Le film "1914, la folie"- descriptif

D 3 septembre 2014     A Annie Vacelet    


FICHE TECHNIQUE :

Titre : 1914, la folie.
Documentaire DV
Durée : 21’ 22’’ 10
Langue française
Réalisé par Annie Vacelet
2005
Dans le cadre de l’Université de Paris 8. Arts du Spectacle- Etudes Cinématographiques et Audiovisuelles . St Denis (93).

Synopsis :
Je suis psychothérapeute. L’hôpital psychiatrique où je travaille, renferme des milliers de dossiers de soldats devenus fous pendant la guerre de 14/18. Comment éviter de les consulter ?

Générique :
Conception, réalisation, image, son, montage : Annie Vacelet. Lecteurs et voix : Philippe Delaunay, Maxime Greslé, Frédéric Ferrer, Paul-Armel Mbélé, Christian Canonville, Annie Vacelet. Archives films : ecpad. Photos : Le Miroir, droits réservés . Dessins, eaux fortes, gravures : Steinlen, droits réservés. Lettres et dessins de soldats internés à l’Asile. Chanson : Craonne, bnf. Musiques : Didier Aschour « Harmonic hocquets » Horacio Viaggone « Schall » Richard Pinhas « Marie Zorn transmutation » Martin Smolka « Lullaby » Edition : Chimères n°40. Mixage : Sophie Bommart. Merci aux Archives Nationales de France, à Monsieur Marchandet Directeur de l’eps de VE et Madame Saliou archiviste, Gilbert Léon, Philippe Versapuech de la serhep société d’études et de recherches historiques en psychiatrie, Neuilly-sur-Marne, Eric Lafon et Véronique Fau-Vincenti du Musée de l’Histoire Vivante, Montreuil, Hubert Bieser, historien des pratiques de soins en santé mentale, Anabelle Le Doeuff, Christian Canonville, Gabriel Gonnet, Rachid Ouadah pour leurs critiques, Marie Delachaux, Robinson Hette, Mahjoub Mastoura et son frère, Johan Boulanger, étudiants à Paris 8. Et Anielle Weinberger, Claire Simon, Claude Bailblé, enseignants à l’Université de Paris 8. Copyright : annie vacelet 2005.

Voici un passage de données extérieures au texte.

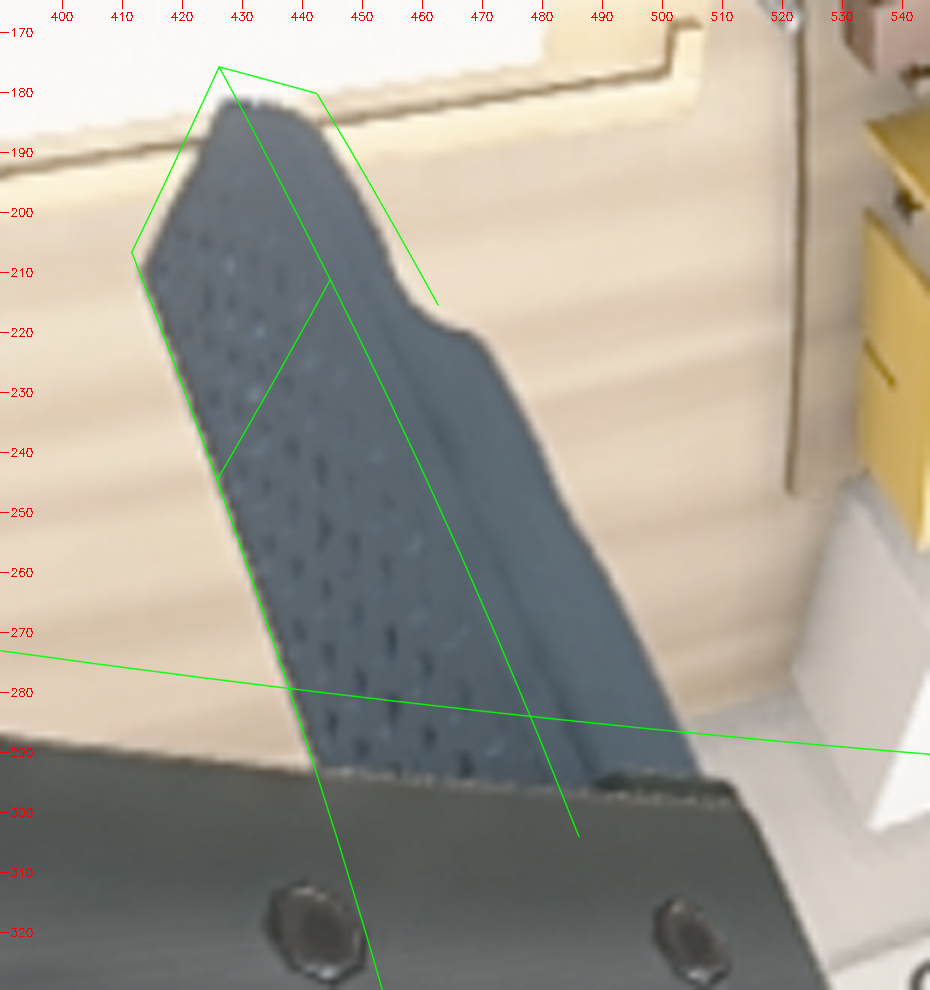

CRITIQUE DE Gricelda Sarmiento

Chère Annie Vacelet,

J’ai vu votre film « 1914, la folie » avec beaucoup d’intérêt. Le fait que des professionnels du psychisme humain s’intéressent au social me semble indispensable, si en plus ils vont au-delà en mettant leur savoir-faire et leur expérience au service de l’art est un pas de plus dans ce qu’est pour moi la plus haute valeur chez l’homme : l’invention, la création. Votre travail à Ville Évrard laisse donc doublement des traces : pour ce que vous avez pu apporter comme soulagement à la souffrance de ceux qui se sont confiés à vous, et par votre cri d’alarme et de désespoir sous forme de film documentaire.

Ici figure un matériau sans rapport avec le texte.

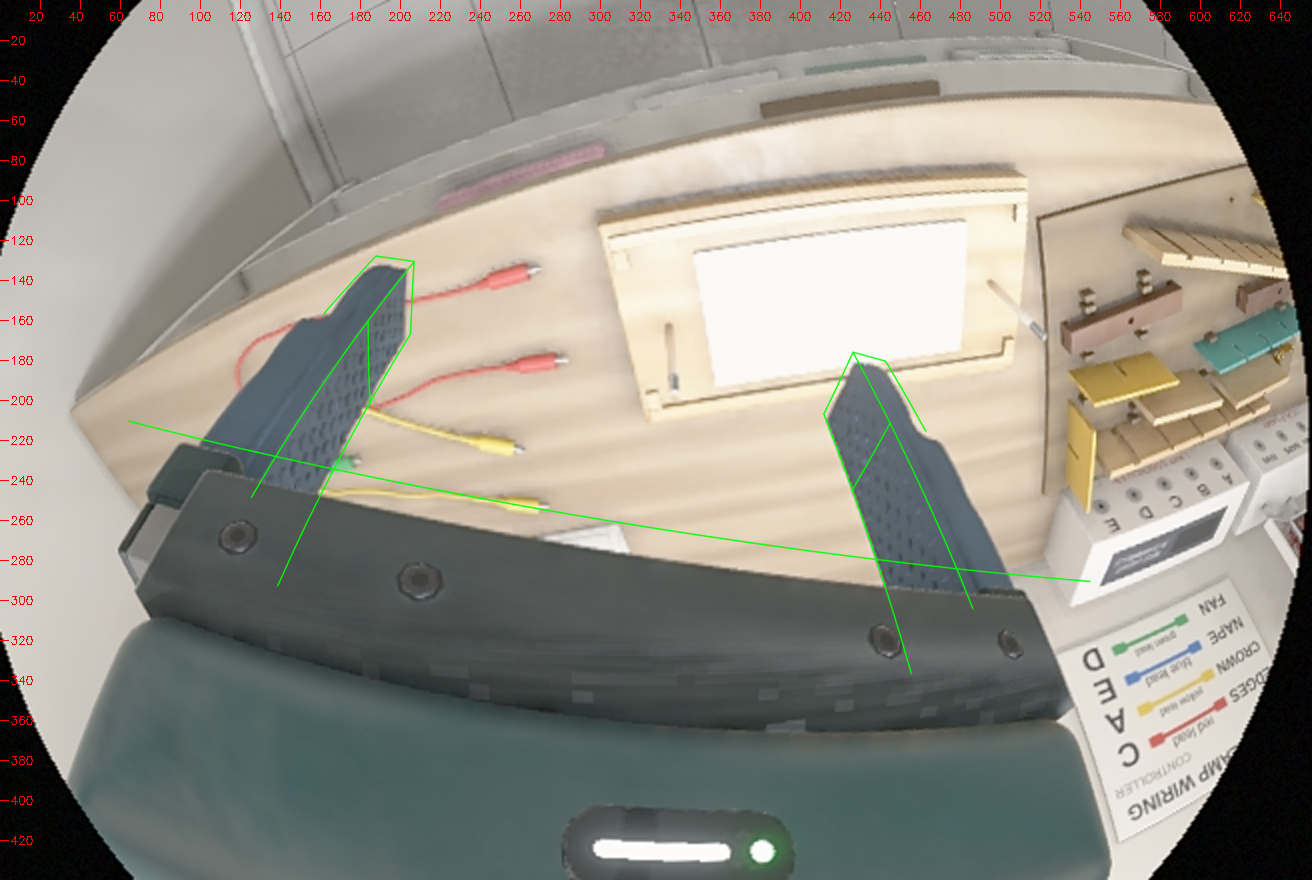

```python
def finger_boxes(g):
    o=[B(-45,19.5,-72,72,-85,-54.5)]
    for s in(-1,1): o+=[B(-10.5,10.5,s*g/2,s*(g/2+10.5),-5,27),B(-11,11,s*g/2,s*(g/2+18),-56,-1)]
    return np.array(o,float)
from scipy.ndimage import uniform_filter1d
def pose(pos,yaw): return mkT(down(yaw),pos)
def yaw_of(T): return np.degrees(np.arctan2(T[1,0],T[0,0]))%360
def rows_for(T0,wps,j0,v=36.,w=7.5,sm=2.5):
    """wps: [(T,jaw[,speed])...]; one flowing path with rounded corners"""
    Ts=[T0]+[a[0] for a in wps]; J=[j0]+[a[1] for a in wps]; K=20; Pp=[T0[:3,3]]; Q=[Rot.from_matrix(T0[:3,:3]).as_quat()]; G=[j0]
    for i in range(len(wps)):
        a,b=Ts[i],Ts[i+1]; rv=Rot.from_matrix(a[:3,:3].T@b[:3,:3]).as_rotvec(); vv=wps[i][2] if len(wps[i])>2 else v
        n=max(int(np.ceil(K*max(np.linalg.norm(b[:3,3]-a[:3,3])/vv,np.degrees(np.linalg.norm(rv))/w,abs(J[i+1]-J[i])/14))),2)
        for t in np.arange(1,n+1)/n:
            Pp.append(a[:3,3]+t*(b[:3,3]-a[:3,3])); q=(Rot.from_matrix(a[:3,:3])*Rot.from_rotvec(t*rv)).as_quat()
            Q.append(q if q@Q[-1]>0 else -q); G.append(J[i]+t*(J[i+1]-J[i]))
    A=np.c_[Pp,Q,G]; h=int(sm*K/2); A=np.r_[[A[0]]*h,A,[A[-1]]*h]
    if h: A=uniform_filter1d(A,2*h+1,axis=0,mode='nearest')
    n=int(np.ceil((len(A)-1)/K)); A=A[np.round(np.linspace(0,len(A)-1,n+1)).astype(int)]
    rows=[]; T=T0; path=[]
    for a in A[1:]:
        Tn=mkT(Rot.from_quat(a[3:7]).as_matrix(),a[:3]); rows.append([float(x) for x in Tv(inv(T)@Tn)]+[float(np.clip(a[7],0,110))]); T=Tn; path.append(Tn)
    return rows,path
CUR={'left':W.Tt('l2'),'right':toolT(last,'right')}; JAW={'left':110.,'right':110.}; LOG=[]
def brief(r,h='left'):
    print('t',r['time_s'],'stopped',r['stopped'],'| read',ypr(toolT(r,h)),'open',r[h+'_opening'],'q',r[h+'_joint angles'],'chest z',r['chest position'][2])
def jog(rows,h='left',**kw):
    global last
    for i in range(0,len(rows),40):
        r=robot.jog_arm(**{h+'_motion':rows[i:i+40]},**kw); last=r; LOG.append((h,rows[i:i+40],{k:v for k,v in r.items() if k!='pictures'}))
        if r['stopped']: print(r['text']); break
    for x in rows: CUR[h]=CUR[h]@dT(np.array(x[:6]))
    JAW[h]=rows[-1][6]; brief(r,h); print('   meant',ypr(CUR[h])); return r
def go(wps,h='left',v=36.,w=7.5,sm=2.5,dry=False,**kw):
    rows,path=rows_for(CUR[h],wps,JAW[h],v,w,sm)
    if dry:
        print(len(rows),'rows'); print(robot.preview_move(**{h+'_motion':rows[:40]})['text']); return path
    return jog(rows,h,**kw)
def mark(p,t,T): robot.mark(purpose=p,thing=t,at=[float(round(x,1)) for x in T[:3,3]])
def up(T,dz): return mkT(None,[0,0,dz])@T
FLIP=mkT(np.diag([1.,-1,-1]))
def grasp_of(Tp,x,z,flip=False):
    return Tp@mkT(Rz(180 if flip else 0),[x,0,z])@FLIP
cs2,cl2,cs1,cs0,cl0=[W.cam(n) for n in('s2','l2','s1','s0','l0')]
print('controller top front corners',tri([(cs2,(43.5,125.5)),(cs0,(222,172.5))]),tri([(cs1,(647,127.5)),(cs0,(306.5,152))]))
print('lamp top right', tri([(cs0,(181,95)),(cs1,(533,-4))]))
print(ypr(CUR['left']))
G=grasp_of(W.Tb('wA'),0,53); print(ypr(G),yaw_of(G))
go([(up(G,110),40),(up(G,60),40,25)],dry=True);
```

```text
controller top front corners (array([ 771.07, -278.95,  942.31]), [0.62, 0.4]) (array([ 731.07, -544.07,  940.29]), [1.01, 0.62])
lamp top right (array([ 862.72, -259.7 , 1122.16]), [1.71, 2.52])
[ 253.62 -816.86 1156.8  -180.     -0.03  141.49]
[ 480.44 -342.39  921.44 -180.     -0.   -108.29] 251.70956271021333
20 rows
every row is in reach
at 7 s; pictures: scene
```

Votre rigueur dans la recherche, tant à Ville- Évrard, au Musée Montreuil, dans la documentation de l’époque comme L’hebdomadaire Miroir, des films ou des photos, vous ont permis de concilier technique et savoir-faire. Vous montrez ainsi comment ont pu se représenter l’insensé, l’inouï, et ce qui est invraisemblable, un discours sous-jacent qui peut justifier le massacre.

Votre documentaire permet de constater que « la Grande Guerre » est un reflet, un miroir de ce qui se passe actuellement, dans les pays d’Orient, dans les pays africains, et dans les pays du « tiers » monde en général.

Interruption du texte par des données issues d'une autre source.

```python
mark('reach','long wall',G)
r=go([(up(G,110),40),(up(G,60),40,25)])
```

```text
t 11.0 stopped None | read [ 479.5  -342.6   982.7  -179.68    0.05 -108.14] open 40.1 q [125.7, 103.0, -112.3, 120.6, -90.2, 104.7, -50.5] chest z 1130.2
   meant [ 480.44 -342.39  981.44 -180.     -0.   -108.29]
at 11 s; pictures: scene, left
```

La folie chez les combattants comme effet de la guerre, mais aussi la folie des décideurs qui précédent le massacre humain en organisant et fabriquant des guerres.

A la fin du film, comme désenchantée de tout, vous criez : Allez ! ...
Salut ...

Nous tentons d’imaginer la suite des mots qui manquent à ce départ : Pourquoi vous nous demandez de guérir ceux que, vous-même, vous rendez malades ? Messieurs, je ne me prête plus à vos hypocrisies ; A jamais ! ….

Bien amicalement,

Gricelda Sarmiento, Psychanalyste

Centre de recherches en psychanalyse et écritures.